The letter came in response to a May 15 State government order that termed IMD inputs inadequate and allowed the State Emergency Operations Centre to also access weather inputs from Skymet Weather Services, Windy, the IBM Weather Company, and Earth Networks.

The IMD DG did not make any direct comments regarding the State’s decision to seek inputs from private agencies. However, Mr. Mohapatra said following a Kerala government request after the 2018 floods, IMD decided to establish 100 AWS across Kerala. The first 15 were to be ready before the 2020 southwest monsoon, and the remaining 85 by the end of 2020.
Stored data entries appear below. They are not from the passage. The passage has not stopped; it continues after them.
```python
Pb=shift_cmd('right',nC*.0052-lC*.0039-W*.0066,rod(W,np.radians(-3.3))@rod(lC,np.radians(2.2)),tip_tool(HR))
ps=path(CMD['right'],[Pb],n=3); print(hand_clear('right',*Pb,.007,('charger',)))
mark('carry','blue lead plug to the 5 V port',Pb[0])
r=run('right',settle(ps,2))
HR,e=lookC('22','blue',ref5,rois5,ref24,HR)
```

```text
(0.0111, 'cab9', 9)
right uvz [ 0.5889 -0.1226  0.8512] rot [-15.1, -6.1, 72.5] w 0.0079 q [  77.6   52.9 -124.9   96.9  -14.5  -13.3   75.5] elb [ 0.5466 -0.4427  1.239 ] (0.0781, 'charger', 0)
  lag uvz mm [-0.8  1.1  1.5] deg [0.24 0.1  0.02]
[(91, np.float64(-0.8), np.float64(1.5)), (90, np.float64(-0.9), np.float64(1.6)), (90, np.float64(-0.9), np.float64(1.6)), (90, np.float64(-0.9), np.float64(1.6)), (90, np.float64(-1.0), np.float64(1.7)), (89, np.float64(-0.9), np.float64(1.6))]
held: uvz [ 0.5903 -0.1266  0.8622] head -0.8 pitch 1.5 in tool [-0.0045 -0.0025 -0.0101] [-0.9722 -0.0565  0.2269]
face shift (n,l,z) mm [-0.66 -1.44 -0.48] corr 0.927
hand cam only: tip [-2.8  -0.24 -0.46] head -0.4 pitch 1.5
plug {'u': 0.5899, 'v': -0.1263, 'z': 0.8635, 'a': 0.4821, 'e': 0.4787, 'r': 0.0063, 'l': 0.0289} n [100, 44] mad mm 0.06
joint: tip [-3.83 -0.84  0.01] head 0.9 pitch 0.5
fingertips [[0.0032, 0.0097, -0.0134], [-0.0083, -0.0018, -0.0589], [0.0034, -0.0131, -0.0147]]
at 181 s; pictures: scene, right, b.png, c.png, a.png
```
Accordingly, IMD issued a supply order for the first 15 AWS to M/s Hach DHR India Pvt Ltd. They were ready for installation by the middle of March 2020. “However, the work could not be completed due to delay in the finalisation of sites (out of 15, only 13 sites could be finalised by March 17), as some of the sites initially proposed did not satisfy the standard exposure conditions,” Mr. Mohapatra said. This matter had been conveyed to the KSDMA, he said.

IMD also asked the supplier to complete the installation of the 15 AWS within a month of the lockdown’s lifting. The remaining 85 would be installed by the end of the year as planned, Mr. Mohapatra said.

Since 2017, IMD had been supplying KSDMA with very high-resolution Numerical Weather Prediction Model forecasts from its Global Forecasting System (GFS), Weather Research and Forecasting Model (WRF), and Global Ensemble Forecasting System (GEFS) models, he said. “These forecasts can be further downscaled and used to generate forecasts at any spatial scale like taluk, district, river basin, State-level etc.,” Mr. Mohapatra said in his letter.

Since May 1 this year, IMD also furnished rainfall forecasts at 12.5-km resolution to the Kerala State Council for Science, Technology and Environment (KSCSTE) to support its basin-wise emergency system for alert during flood events (BE-SAFE) for the Periyar, he added.

More weather radars planned

Mr. Mohapatra refuted the charge that the IMD failed to deploy more doppler weather radars (DWR) in Kerala. Two existing DWRs, in Thiruvananthapuram and Kochi, met the requirements of central and south Kerala, he said. The IMD was giving top priority to installing an x-band radar at Kannur airport. Two more radars would be installed, at Mangalore and Kavaratti, during the next two years.